異なる役割の中で心身の健やかさがなければ家庭を守ることができないという思考に至ったのではないかと考えられます。「男尊女卑」という言葉は死語だと思いますが、この異なる役割の中で家庭を守ることは至難の業なのですが、社会の価値観の軸は「お金」ですので、評価されずにきました。

現代では人の肉体的労働に対する価値が低下し、男女の役割は明確でなくなってきています。また以前は男性の仕事であった仕事を女性が従事することも増えてきました。しかし、その逆はどうでしょうか?


男女の意識の方向性が違う

このように男女の意識の方向性が大きく異なります。

意識の方向性は狩猟民族の時代から同様です。男性のように「外に敵を作って倒す」ような生き方ではなく、愛をもって子どもを育てる、家庭を支えるなどのおとなしい内向きな心の方向性のある生き方が女性には合っていたのではないでしょうか。これにピッタリな方法として、「心身の調和」を求めるヨーガ的な生き方は、ストレス社会の中で暮らす女性の中に受け入れられていったと考えられています。

現代ヨガの方向性

現代では、ヨガを実践するのも指導するのもほとんどが女性です。女性に受け入れられたヨーガですが、内向きな心を受け入れ、共感できるのも同じく女性であることは理解できます。また身体的美容や健康に敏感に反応したのも女性でした。よって、女性の指導者であるほうが都合が良かったのですが、現代はヨガに関心を示した、感性の豊かな男性も増えています。
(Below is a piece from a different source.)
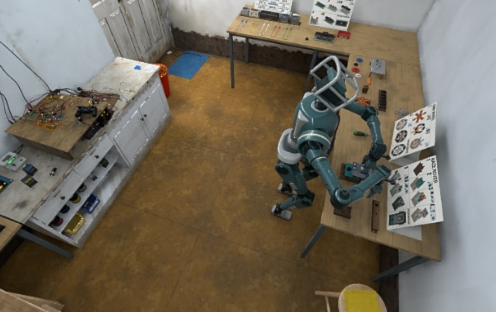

もしくは、ビジネスや政治力、経済力を高めるためにヨーガが有効であるという評判を聞きつけた人たちがたくさん一般ヨガクラスに参加しています。これらの方に合わせた指導方法が求められると思いますし、男性の指導者もこれからは増えていくと考えられます。

女性の中には、以前の男性的な役割を担う方も増加していますので、今後はより心に重きを置いたヨーガが広まっていくことは容易に予想されます。

伝統的ヨーガの世界

ヨーガの世界も男女の壁はなくなりつつありますが、伝統的なヨーガは今も昔も、さらにこれからも変わることなく男性社会です。

この理由は1つです。圧倒的な体力の差です。

伝統的ヨーガは、ヒマラヤ山中で粛々と伝承されています。陸上競技やあらゆるスポーツの記録を考えるとわかりますが、体力面で圧倒的に男性が勝ります。ヒマラヤという過酷な山中において、生き抜くには体力がなければまず不可能だからです。

よって、今後も男性社会であることには変わりがないと考えられます。

まとめ

ヨーガは誰でも実践できる方法ですが、伝統的なものと現代のものでは大きく異なります。それぞれの役割は異なりますので「どちらが優れているか?」という問題ではありません。

どちらも素晴らしく、現代において調和した生活をしていくことが求められます。伝統的ヨーガの目標は「解脱」、現代ヨガの目標は、理想的な健康の追求も同様な目標です。

これからは男女ともにヨーガが広まっていきます。なぜなら、ストレス関連疾患に対して、非常に合理的な戦略を伝統的ヨーガを現代にマッチさせた【ヨーガ療法】が持ち合わせているからです。